S’il est important de conserver des liquidités, il faut arbitrer le reste des sommes disponibles sur des placements plus rentables. Par exemple, une assurance-vie, si celle-ci n’est pas exclusivement constituée de fonds en euros, ou un plan d’épargne logement, notamment ceux ouverts avant le 1er janvier 2015 et dont le taux de rémunération est de 2,5 %.

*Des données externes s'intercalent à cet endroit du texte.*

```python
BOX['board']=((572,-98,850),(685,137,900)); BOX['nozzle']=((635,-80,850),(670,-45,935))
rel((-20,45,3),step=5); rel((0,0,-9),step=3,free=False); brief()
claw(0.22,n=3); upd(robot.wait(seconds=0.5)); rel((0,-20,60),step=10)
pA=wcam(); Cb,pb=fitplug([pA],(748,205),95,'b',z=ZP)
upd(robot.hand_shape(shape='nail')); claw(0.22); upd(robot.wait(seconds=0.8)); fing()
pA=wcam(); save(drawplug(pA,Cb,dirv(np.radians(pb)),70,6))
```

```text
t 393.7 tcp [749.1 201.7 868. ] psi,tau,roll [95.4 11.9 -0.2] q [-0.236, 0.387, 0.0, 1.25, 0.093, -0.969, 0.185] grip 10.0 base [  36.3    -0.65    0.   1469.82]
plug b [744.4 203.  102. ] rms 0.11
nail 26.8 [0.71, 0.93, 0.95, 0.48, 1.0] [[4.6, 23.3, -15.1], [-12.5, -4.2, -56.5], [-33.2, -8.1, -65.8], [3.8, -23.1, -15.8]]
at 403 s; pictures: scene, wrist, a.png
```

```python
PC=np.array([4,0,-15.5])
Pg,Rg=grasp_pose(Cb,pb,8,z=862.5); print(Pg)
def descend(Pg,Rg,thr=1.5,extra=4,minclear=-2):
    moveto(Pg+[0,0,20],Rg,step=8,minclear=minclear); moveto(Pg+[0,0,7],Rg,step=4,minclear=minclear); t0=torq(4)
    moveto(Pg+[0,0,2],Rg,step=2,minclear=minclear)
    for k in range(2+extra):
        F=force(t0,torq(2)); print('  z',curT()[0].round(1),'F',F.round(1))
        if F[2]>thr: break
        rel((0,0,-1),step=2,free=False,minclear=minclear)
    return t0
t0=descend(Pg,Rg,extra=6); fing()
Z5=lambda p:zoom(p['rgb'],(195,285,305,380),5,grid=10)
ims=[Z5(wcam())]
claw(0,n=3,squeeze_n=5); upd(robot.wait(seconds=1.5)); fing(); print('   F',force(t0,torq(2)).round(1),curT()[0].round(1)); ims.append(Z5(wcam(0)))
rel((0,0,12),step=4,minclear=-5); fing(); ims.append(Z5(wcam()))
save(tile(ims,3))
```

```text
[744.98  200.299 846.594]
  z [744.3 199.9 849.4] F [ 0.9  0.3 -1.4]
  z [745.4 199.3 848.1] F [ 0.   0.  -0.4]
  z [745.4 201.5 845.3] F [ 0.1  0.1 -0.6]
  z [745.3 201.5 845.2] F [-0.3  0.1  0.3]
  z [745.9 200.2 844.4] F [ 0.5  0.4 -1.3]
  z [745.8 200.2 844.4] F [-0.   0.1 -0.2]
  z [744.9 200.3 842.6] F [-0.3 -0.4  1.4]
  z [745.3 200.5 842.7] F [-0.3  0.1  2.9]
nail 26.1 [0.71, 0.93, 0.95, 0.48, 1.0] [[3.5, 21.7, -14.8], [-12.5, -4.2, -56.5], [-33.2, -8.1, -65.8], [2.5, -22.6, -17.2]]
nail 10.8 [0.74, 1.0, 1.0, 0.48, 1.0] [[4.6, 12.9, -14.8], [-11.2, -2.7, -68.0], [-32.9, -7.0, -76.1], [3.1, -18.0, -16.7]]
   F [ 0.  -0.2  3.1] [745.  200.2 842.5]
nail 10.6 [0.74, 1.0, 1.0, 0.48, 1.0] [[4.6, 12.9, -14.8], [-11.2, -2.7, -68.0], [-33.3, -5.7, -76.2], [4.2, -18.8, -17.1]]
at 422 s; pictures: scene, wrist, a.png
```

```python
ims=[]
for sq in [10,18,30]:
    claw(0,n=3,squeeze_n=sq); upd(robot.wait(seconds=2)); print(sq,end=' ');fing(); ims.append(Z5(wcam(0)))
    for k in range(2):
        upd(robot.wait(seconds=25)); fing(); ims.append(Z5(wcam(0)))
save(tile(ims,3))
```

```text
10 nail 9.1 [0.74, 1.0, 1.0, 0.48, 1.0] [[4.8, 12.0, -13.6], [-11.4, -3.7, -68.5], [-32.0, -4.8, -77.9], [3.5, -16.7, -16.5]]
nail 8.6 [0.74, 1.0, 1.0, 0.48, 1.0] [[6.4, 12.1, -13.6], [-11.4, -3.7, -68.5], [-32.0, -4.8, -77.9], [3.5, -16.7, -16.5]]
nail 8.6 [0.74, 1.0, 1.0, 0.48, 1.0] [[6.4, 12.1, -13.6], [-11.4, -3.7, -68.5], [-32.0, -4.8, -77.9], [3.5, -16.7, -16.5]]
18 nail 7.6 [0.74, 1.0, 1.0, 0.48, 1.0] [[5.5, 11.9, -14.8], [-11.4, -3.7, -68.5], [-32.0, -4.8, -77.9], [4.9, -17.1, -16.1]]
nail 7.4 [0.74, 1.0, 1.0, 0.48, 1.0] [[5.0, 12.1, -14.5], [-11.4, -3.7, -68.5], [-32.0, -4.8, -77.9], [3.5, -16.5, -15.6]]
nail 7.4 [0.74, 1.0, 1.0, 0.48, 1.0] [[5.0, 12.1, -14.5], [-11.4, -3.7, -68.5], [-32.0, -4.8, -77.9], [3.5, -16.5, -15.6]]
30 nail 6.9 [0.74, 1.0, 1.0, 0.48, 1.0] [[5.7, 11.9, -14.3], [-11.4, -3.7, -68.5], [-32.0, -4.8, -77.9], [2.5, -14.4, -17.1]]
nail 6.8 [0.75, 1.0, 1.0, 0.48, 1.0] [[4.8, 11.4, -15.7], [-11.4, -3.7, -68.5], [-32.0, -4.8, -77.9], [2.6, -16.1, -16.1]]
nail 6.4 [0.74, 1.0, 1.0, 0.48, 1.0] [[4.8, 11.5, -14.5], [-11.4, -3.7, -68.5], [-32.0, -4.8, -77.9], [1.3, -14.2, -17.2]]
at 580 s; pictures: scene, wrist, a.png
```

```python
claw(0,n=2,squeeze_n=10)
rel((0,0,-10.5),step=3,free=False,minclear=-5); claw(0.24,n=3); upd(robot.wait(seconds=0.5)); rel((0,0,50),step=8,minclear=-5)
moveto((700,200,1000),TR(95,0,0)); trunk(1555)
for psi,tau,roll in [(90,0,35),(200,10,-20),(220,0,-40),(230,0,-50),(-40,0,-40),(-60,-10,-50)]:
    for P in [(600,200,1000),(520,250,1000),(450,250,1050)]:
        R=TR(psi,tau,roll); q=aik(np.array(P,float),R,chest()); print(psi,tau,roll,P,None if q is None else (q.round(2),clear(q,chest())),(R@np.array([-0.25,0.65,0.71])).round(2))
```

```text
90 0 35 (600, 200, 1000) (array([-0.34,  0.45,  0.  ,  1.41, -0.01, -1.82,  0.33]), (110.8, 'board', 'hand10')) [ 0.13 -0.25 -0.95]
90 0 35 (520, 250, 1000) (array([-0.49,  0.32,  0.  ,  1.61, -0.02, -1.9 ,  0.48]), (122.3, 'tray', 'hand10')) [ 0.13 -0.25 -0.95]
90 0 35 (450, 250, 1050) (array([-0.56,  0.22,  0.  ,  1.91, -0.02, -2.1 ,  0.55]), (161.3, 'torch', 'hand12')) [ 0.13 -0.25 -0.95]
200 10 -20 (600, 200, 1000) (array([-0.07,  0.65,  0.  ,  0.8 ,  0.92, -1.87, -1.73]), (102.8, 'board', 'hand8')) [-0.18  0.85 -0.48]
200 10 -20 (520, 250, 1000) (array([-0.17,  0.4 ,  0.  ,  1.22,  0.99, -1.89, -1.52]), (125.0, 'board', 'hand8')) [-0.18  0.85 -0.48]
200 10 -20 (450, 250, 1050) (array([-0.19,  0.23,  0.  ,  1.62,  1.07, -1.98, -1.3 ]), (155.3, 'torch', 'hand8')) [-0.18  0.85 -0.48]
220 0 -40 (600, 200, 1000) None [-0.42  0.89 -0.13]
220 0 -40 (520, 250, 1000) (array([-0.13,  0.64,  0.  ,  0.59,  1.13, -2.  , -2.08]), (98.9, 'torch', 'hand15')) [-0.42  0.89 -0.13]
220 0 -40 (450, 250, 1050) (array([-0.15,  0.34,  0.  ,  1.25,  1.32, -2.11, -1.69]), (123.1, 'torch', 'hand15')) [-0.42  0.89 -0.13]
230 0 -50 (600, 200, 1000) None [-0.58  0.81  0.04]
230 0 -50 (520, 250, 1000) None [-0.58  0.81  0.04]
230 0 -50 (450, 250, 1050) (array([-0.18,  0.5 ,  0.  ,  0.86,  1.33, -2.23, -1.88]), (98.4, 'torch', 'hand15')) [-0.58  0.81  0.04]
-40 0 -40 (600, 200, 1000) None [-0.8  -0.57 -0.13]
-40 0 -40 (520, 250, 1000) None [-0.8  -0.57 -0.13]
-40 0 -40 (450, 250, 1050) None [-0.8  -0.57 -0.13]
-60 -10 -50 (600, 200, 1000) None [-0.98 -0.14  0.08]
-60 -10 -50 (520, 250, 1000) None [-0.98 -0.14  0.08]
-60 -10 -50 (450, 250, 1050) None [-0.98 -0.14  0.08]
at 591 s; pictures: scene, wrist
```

Dans le cas d’un investissement l’achat de parts de SCPI (sociétés civiles de placement immobilier), par exemple , les établissements bancaires ne demandent pas, la plupart du temps, d’apport personnel, juste de quoi couvrir les frais. « D’autant que, dans ce cas, les emprunteurs peuvent démontrer l’existence de revenus avérés », souligne Paul Bourdois, cofondateur de France SCPI. De plus, acheter à crédit permet de maximiser la rentabilité de l’opération : les intérêts d’emprunts sont déductibles des revenus générés, ce qui minimise l’imposition des revenus perçus.

L’assurance, un atout clé

Surtout, le gros avantage d’un financement à crédit, c’est l’assurance-emprunteur. « Les emprunteurs ont le réflexe de vouloir rembourser à tout prix pour ne pas laisser de dettes à leur conjoint ou leurs enfants, constate Cécile Roquelaure, directrice études du courtier Empruntis.com. Mais, en fait, en cas de décès ou d’invalidité, c’est l’assurance qui prendra en charge le remboursement du prêt. » Dans le pire des cas, donc, les héritiers pourront ainsi récupérer à la fois la propriété du bien et l’épargne non mobilisée par l’opération. Mais encore faut-il choisir la bonne assurance. S’il s’agit d’un emprunt sur deux têtes, la prise en charge des mensualités s’effectuera à hauteur de la quotité d’assurance attribuée à chacun. « Il faut donc veiller à la bonne répartition de ces quotités en fonction des revenus de chacun. Cela peut aller jusqu’à assurer chaque emprunteur à 100 %. Mais cela coûte cher, évidemment », précise Astrid Cousin, du courtier Magnolia.fr. Il faut faire jouer la concurrence par le biais d’une délégation d’assurance pour obtenir une assurance équivalente à celle proposée par la banque, ou une meilleure couverture, avec un rachat de garantie supplémentaire, pour le même tarif.